Ламия прекрасно понимала мое состояние. Я не знал, чувствовала ли она если не то же, что и я, но, по крайней мере, хоть что-нибудь ко мне. Я бы не вынес, если бы она сказала мне, что я ничего не значу для нее. Я подумал, что, если бы это случилось, тогда я ночью ускакал бы на лошади в пустыню с пустой флягой и умер бы там от жажды. По крайней мере, не мучился бы так долго.
Но когда Ламия улыбалась мне… в моей голове начинала играть нежная музыка. Я тогда понял, что стоило жить и что я готов на все. Я был готов без колебаний пойти на любое безумство ради нее.
И вновь судьба поджидала меня там, недалеко от Алеппо, возле железнодорожных путей, в каменистой сирийской пустыне.

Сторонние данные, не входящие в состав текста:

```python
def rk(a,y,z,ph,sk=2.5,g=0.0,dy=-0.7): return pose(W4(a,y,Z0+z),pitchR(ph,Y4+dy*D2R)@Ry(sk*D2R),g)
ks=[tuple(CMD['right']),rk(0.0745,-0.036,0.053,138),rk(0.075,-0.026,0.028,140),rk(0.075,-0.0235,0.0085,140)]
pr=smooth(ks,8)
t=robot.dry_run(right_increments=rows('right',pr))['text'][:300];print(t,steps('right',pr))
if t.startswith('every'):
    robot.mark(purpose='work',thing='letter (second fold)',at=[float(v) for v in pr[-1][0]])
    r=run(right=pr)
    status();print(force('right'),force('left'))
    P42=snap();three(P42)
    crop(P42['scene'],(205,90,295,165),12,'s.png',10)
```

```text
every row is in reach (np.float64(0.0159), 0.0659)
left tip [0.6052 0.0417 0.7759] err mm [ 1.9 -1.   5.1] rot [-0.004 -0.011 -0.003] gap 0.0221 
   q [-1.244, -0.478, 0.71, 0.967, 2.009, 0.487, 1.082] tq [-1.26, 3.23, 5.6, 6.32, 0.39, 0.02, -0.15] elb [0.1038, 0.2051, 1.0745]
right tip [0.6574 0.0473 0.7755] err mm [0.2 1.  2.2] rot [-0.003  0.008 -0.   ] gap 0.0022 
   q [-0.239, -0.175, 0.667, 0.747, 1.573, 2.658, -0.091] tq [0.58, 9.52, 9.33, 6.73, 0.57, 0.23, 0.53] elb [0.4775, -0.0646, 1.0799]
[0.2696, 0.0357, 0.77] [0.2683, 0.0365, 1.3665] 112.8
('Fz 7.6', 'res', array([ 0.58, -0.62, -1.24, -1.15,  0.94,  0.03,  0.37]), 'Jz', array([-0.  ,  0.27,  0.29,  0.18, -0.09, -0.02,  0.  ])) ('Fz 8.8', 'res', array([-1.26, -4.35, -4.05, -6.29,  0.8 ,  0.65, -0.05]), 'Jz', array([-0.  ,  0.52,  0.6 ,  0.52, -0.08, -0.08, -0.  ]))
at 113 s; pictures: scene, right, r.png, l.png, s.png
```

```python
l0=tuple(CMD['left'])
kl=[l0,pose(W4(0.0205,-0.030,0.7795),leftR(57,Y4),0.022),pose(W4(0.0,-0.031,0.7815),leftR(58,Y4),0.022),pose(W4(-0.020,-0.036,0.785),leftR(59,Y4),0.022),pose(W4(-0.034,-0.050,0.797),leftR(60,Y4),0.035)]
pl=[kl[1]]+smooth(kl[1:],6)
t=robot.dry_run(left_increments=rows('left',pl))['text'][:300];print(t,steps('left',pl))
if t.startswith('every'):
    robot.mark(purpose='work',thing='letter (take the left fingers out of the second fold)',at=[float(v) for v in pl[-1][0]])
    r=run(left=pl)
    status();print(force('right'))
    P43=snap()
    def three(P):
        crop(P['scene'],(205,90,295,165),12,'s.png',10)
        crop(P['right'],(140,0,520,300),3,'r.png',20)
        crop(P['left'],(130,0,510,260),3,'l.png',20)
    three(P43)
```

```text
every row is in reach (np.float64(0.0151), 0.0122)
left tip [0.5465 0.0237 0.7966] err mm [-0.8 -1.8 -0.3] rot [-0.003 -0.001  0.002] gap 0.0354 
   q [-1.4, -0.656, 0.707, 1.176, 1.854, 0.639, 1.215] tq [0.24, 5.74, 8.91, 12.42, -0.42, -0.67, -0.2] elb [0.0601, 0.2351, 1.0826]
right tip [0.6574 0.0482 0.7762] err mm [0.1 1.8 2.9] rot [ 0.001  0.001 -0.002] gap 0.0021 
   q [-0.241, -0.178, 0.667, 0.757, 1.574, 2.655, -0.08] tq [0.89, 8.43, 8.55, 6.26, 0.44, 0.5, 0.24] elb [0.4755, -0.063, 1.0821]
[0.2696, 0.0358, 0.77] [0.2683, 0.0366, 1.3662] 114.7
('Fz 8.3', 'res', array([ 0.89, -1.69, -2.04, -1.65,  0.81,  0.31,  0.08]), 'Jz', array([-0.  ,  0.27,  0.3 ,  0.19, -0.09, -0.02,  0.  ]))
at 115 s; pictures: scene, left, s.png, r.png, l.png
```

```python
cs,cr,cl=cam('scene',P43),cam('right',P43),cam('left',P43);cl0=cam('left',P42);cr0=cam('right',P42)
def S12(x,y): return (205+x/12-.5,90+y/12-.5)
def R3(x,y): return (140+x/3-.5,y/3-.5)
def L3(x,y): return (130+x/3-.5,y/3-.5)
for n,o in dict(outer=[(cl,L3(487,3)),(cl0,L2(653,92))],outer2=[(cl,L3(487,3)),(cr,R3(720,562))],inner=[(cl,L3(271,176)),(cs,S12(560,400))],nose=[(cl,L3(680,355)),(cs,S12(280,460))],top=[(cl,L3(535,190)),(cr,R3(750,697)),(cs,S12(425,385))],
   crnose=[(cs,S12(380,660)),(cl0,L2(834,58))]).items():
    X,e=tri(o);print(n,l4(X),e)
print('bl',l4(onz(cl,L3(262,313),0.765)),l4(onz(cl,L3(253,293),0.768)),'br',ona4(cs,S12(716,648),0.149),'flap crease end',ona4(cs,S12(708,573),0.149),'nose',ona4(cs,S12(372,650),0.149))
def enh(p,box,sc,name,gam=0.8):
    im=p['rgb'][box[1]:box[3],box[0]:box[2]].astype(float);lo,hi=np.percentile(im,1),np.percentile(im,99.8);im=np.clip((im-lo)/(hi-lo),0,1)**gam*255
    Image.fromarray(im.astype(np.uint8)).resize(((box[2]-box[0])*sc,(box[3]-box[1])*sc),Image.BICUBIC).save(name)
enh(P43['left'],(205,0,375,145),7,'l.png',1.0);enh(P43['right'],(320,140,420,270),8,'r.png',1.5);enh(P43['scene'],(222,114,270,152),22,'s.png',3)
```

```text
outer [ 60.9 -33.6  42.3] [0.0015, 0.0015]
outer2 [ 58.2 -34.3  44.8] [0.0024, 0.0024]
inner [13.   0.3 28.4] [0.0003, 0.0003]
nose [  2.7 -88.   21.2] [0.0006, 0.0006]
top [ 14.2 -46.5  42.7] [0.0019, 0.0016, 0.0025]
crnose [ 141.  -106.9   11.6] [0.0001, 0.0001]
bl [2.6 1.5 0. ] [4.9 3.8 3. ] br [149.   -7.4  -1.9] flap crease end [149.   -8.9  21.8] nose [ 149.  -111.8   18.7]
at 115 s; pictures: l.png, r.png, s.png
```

Накануне вечером мы с большом трудом разбили лагерь, потому что сильный восточный ветер мешал нам закреплять палатки. Большую часть ночи мы не могли сомкнуть глаз. Порывы ветра, смешанные с проникающей повсюду пылью, вырывали крепления. Лошади были очень возбуждены, и сержант предложил попытаться добраться до Алеппо, используя моменты, когда ветер слегка утихает. Два года тому назад он пережил все усиливавшуюся бурю, превратившуюся в катастрофу.
Мне ничего не оставалось, как последовать его советам. На мне были лейтенантские знаки различия, Но у него был опыт. И я согласился. Это было разумно.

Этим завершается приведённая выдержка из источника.